Il tema oggi non è solo quando ripartire, ma come utilizzare ogni giornoche passa per condividere, da subito, lavoratori, imprese e fornitori una nuova organizzazione del lavoro all’altezza della sfida sociale e sanitaria che ci attende. Non si tratta solo di applicare gli specifici protocolli per garantire distanze e Dpi, ma di modificare orari di lavoro, processi produttivi, carichi.
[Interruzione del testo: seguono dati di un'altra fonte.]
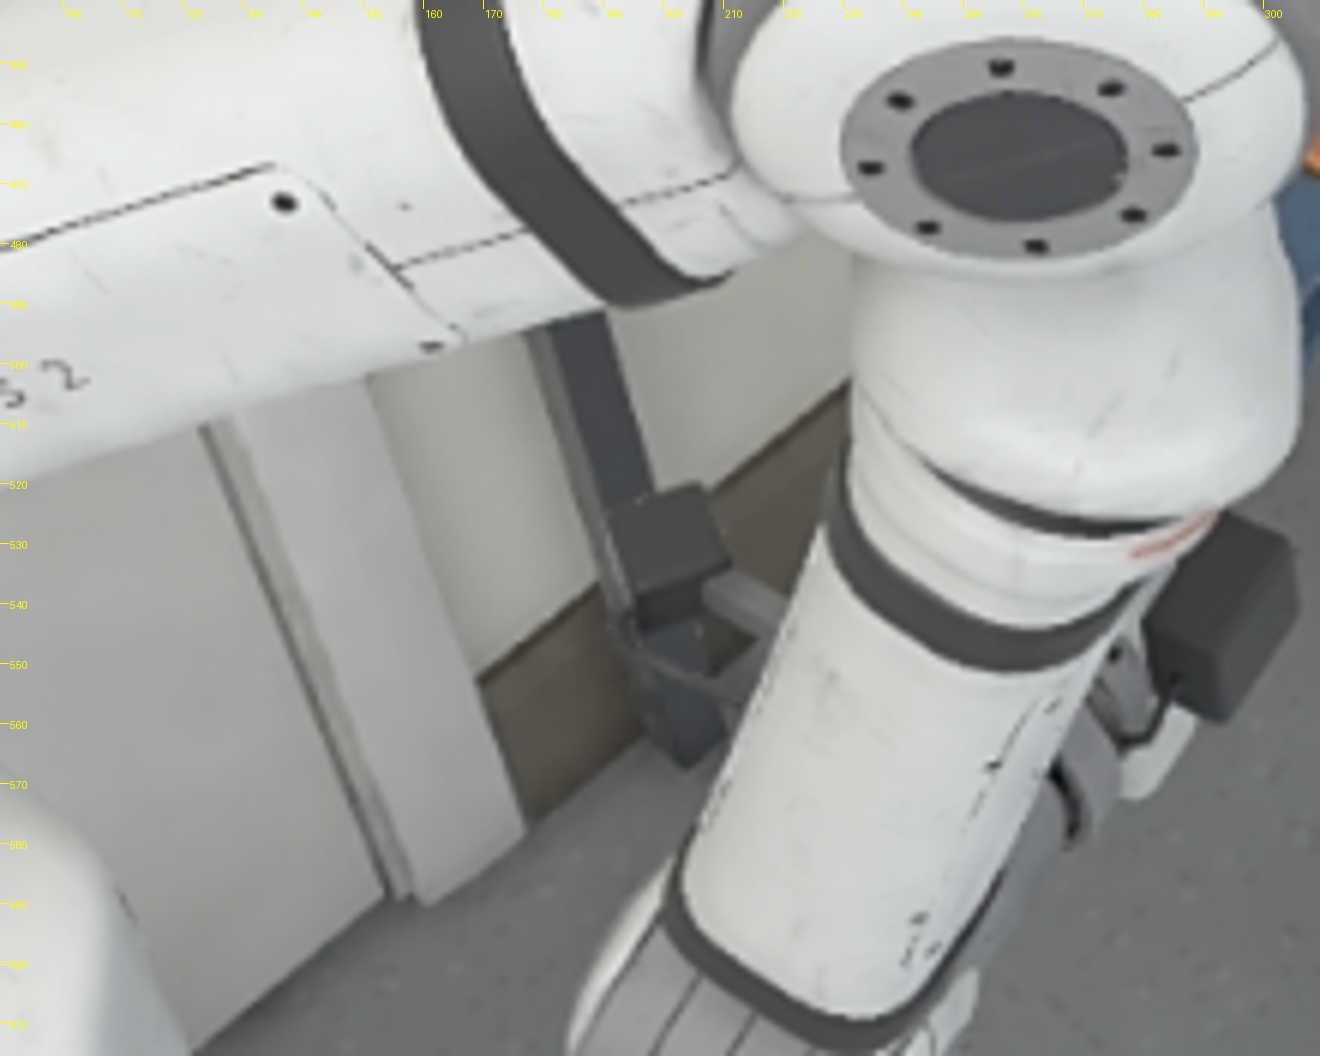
Si tratta di ripensare gli stessi macchinari e gli stessi ambienti di lavoro in funzione di modalità e tempi diversi (dall’arrivo delle materie prime, alla loro lavorazione, al loro assemblaggio), mettendo la tecnologia al servizio di minori carichi, ma più flessibili e articolati. Si tratta di digitalizzare le varie fasi produttive, con un investimento tecnologico e formativo massivo, in un quadro di regole, diritti individuali e collettivi, che per le figure impiegatizie e operaie redistribuiscano in modo diverso anche doveri ed impegni.

Mai come oggi diviene strategico investire di più sulle relazioni industriali, scommettere di più sulla partecipazione dei lavoratori alle scelte aziendali, dando attuazione all’articolo 39 (rappresentanza) e 46 (partecipazione) della Costituzione.
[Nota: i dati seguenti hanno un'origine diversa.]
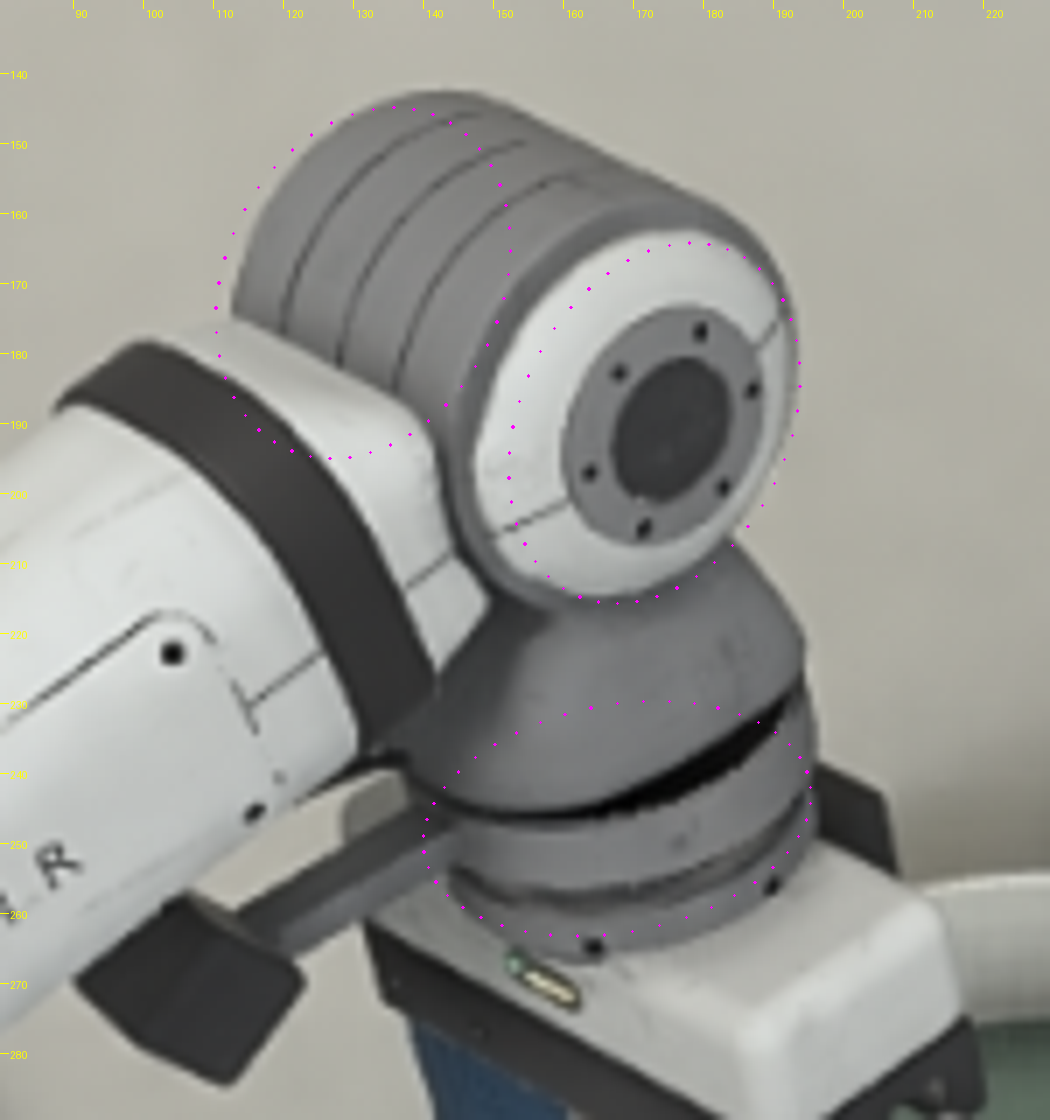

Dobbiamo dar vita, già in queste ore, a veri e propri Comitati Aziendali per la Ripartenza (Car), dove Rsu, Rls, esperti esterni, impresa possano iniziare a preparare una trasformazione dell’ambiente di lavoro e del modo di lavorare, senza precedenti. Pronti come Sindacato a fare la nostra parte, a costruire, attraverso la partecipazione, proposte specifiche, ma anche un grado di impegno e di sforzo perché la ripresa è interesse dei lavoratori e perché questa sfida si vince solo valorizzando, in termini di carriera e di riconoscimenti, professionalità e capacità di adattamento.

Sarà centrale la contrattazione nazionale per definire linee guida, ma soprattutto forme di contrattazione sempre più articolate, per azienda, territorio, filiera.
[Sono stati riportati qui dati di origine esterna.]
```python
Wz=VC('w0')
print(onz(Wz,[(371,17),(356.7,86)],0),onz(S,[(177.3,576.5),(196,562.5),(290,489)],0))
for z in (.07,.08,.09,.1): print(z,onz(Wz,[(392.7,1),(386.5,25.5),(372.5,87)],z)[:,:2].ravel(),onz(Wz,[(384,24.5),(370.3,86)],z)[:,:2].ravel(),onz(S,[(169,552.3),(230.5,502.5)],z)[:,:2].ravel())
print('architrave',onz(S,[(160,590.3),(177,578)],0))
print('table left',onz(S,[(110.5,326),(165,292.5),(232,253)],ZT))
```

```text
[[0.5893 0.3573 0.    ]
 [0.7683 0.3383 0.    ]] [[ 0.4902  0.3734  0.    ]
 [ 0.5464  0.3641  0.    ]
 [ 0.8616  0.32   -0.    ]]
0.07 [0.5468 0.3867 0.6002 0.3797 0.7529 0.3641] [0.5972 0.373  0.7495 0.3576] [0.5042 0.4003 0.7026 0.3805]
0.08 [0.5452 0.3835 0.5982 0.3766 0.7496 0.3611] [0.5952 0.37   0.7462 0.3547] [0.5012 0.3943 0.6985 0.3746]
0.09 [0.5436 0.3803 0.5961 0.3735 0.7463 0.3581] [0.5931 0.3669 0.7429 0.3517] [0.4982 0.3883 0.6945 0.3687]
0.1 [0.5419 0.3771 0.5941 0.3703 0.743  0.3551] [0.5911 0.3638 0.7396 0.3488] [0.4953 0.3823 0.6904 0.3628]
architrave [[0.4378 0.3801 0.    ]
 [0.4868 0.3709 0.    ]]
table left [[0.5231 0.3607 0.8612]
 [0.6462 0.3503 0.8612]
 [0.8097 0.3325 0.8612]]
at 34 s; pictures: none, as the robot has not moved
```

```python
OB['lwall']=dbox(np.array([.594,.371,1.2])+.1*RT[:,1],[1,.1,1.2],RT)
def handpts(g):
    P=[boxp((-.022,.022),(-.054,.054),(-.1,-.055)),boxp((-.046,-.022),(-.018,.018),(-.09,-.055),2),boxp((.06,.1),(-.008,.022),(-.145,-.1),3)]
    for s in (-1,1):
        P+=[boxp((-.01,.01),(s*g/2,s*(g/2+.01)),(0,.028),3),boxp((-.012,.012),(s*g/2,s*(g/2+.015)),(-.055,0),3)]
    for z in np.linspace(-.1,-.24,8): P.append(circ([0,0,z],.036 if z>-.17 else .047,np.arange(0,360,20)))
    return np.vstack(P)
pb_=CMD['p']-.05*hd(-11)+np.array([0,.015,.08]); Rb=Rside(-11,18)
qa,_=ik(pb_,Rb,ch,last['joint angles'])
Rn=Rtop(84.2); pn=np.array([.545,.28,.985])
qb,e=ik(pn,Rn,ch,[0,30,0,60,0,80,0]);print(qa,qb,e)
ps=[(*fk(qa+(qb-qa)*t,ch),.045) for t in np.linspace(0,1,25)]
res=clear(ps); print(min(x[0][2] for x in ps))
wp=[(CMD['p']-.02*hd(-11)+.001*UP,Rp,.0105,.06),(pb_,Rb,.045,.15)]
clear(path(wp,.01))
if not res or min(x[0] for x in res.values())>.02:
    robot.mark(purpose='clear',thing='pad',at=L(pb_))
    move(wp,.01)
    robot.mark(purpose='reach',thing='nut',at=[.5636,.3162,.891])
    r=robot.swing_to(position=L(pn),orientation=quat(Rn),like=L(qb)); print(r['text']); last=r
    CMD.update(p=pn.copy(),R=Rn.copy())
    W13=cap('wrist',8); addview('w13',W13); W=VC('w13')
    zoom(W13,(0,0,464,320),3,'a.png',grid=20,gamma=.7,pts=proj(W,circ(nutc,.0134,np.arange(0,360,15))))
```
Su «cosa e come fare» e non solo sul «quando riaprire» dobbiamo sfidare quindi le aziende, per un confronto di merito, che chiami il meglio delle nostre esperienze sociali, economiche e tecniche ad un sforzo di confronto e collaborazione. Da questa crisi usciremo cambiati: se in meglio, valorizzando lavoro e nuovi modelli produttivi (anche più sostenibili) e quindi anche vecchie e nuove tutele, dipenderà dalle nostre capacità, dal nostro essere classe dirigente.

Le lavoratrici e lavoratori italiani, le loro organizzazioni, pur con difetti e contraddizioni, anche in queste ore stanno dimostrando di esserlo. Siamo certi che tanti imprenditori e rappresentanti istituzionali potrebbero accettare questa sfida. Noi faremo di tutto, perché sia così.